Al-Nafjan, al-Hathloul and Yousef are reportedly among those who remain in custody and are being held incommunicado, according to Human Rights Watch.
Before the arrests, on 12 May 2018, the Saudi government had attracted controversy by detaining Prince Nawaf Talal al-Rashid. Al-Rashid, who holds dual Qatari and Saudi nationality, was deported to Saudi Arabia by Kuwaiti authorities after he travelled to Kuwait to visit friends. The United Nations expressed concern about his ‘arbitrary detention’, as Saudi authorities have released no information about his fate or the charges against him.
On 26 September 2017, a royal decree was issued lifting the driving ban, effective 24 June 2018. The kingdom is also preparing, for the first time, to introduce a law to ban sexual harassment. The measures appear to be part of a charm offensive by Crown Prince Mohammed bin Salman to assure Western backers that he is a reformer with plans to modernize the country.
However, some see in the arrests and smear campaign against the activists an attempt to erase the history of hard-fought grassroots struggle by women demanding reforms.
“The narrative they’re trying to project is that this reformer crown prince is giving women the right to drive as if it just came out of a vacuum,” Kareem Chehayeb, Saudi Arabia researcher with Amnesty International, told Fanack Chronicle.
At the same time, both the arrests and smear campaign are meant to send a message to others who might push for reforms, Chehayeb said. “It contributes to the ongoing fear of dissent and human rights work, even in its most peaceful form.”

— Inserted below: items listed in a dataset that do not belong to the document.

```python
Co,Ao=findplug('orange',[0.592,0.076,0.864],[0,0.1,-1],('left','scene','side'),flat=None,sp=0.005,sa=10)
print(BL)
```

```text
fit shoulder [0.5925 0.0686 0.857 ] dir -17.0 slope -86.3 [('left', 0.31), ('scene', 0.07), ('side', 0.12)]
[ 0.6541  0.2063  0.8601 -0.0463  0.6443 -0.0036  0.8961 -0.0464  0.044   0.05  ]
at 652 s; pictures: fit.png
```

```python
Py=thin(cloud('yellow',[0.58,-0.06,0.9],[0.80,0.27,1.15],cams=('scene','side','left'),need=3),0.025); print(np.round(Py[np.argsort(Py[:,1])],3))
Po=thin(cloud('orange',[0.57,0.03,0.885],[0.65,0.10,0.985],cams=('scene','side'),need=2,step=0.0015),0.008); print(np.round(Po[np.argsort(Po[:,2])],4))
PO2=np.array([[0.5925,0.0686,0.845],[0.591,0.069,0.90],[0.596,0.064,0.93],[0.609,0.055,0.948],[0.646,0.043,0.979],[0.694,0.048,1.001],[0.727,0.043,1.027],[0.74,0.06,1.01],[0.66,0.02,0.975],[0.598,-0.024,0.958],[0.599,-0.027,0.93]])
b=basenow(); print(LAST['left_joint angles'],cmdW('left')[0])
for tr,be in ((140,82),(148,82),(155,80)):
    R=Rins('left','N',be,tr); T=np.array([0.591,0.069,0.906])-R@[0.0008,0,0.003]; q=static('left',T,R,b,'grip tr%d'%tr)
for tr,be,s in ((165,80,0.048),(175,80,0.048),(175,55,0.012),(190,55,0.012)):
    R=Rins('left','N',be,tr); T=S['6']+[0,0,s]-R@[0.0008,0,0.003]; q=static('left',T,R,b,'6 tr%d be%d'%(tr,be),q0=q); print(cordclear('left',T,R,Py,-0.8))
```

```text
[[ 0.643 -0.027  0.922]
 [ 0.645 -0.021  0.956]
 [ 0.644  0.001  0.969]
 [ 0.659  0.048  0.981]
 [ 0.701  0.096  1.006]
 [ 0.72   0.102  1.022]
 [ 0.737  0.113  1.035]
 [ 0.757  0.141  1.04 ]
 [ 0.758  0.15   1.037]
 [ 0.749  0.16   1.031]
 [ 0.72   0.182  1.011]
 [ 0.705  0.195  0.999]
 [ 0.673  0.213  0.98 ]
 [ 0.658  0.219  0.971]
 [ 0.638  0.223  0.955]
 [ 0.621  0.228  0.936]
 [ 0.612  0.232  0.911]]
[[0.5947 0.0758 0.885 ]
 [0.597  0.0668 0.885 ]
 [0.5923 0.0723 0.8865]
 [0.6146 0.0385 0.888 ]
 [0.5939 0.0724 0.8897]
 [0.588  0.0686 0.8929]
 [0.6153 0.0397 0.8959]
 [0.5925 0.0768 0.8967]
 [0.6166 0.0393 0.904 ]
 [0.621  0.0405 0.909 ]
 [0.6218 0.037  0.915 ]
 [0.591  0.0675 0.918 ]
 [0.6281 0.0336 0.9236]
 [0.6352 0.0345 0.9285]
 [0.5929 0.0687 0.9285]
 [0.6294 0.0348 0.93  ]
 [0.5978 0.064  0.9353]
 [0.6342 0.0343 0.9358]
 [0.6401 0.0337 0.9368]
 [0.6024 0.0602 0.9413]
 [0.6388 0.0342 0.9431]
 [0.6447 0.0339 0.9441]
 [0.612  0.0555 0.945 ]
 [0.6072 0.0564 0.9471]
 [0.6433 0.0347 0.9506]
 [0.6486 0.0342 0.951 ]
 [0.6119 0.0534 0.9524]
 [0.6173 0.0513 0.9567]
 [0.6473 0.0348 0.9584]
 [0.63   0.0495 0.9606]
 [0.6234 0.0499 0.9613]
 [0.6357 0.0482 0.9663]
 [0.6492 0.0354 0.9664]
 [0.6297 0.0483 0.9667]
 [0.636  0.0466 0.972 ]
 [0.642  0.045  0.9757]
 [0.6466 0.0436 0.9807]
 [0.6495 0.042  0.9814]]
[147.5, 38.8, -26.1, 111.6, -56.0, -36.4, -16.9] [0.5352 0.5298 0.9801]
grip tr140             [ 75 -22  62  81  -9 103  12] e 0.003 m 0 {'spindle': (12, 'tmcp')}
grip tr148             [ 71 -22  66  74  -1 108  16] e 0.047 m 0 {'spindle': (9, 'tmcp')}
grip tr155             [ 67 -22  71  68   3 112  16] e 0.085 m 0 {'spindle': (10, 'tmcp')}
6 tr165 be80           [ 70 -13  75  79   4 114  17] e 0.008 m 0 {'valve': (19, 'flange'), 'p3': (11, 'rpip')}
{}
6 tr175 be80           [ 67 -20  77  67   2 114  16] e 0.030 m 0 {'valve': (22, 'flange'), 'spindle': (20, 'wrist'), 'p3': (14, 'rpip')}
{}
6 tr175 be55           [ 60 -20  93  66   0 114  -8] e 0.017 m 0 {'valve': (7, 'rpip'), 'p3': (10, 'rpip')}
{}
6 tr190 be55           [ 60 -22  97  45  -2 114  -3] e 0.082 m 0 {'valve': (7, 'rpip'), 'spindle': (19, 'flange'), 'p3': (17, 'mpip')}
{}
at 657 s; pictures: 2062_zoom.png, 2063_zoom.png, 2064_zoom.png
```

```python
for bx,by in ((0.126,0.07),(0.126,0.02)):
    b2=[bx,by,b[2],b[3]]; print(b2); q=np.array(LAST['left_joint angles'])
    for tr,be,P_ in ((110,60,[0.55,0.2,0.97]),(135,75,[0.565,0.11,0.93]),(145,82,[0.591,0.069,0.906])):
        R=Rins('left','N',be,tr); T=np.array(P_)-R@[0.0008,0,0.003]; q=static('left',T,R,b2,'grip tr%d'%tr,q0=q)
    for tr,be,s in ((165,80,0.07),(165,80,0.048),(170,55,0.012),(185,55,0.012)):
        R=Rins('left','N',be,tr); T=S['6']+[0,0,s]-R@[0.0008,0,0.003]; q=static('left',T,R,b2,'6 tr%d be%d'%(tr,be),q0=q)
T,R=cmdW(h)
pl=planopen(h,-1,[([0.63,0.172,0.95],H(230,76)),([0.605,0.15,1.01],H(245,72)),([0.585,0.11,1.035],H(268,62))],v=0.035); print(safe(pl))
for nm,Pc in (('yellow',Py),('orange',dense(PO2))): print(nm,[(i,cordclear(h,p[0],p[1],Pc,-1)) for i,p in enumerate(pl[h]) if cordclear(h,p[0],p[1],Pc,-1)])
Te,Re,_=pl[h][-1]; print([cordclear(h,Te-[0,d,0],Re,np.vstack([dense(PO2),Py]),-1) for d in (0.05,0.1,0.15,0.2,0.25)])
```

Others have suggested that the arrests were a tactic by the crown prince to appease more conservative elements in Saudi society who may be upset by the erosion of religious authority, including the reining in of the religious police.
Chehayeb described the international response to the activists’ arrest as muted, in spite of an expression of concern by the United Nations and a resolution passed by the European Parliament calling for the activists’ release. Despite the statements, some of Saudi Arabia’s most influential allies – including the United States – have remained noticeably silent.
In response, human rights groups and supporters have launched their own public relations campaign highlighting the activists’ record of pushing for reform and calling for their release. Using the hashtag #Beep4Freedom, supporters posted their own images of the activists with ‘innocent’ stamped over their faces.
For those who had been hopeful that a new day was dawning in Saudi Arabia, the arrests came as a shock. Manal al-Sharif, a Saudi activist living abroad in Australia who helped launch the campaign for women’s right to drive in 2011, wrote on Twitter when the end of the driving ban was announced, ‘Saudi Arabia will never be the same again. The rain begins with a single drop.’
Following the arrests, she wrote, ‘My optimism has been dashed by the state-led public smearing campaign against the arrested activists. Accusing them of treason is nothing less than outrageous. Their only “crime” is against the inhumane male guardianship system in Saudi Arabia, against the institutionalized discrimination we have experienced every day of our lives. Their true “treason” is loving their home country too much.’